Examining Education Reforms of India in the Matrix of Rights and Biopolitics
Examining Education Reforms of India in the Matrix of Rights and Biopolitics
- Jyoti DalalJyoti DalalUniversity of Delhi
Summary
Three significant reforms were established at the turn of the century in India: the National Curriculum Framework of 2005, the National Curriculum Framework for Teacher Education of 2009, and the Right to Education Act of 2009.
All three reforms reflect a contradiction between the rights of citizens and the regulatory biopolitical inertia of the state. Indian State has undergone cyclical shifts in its orientation. In certain phases, rights became the fulcrum to guide policy and legal framework, and in other phases, the regulatory impulse of the state was at the center.

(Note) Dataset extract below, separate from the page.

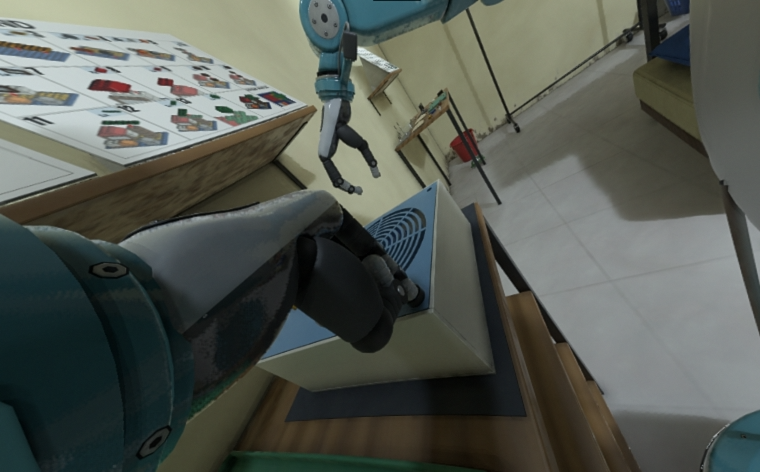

The neoliberal turn of the 1990s marked a sharp shift in which the state left behind its welfare outlook and adopted a more regulatory structure. The rights-based agenda of the three reforms needs to be understood against the backdrop of the changing nature of the state. The three reforms stand apart from those instituted before and after, in that they were informed by a critique of the rights-based framework even while working within it.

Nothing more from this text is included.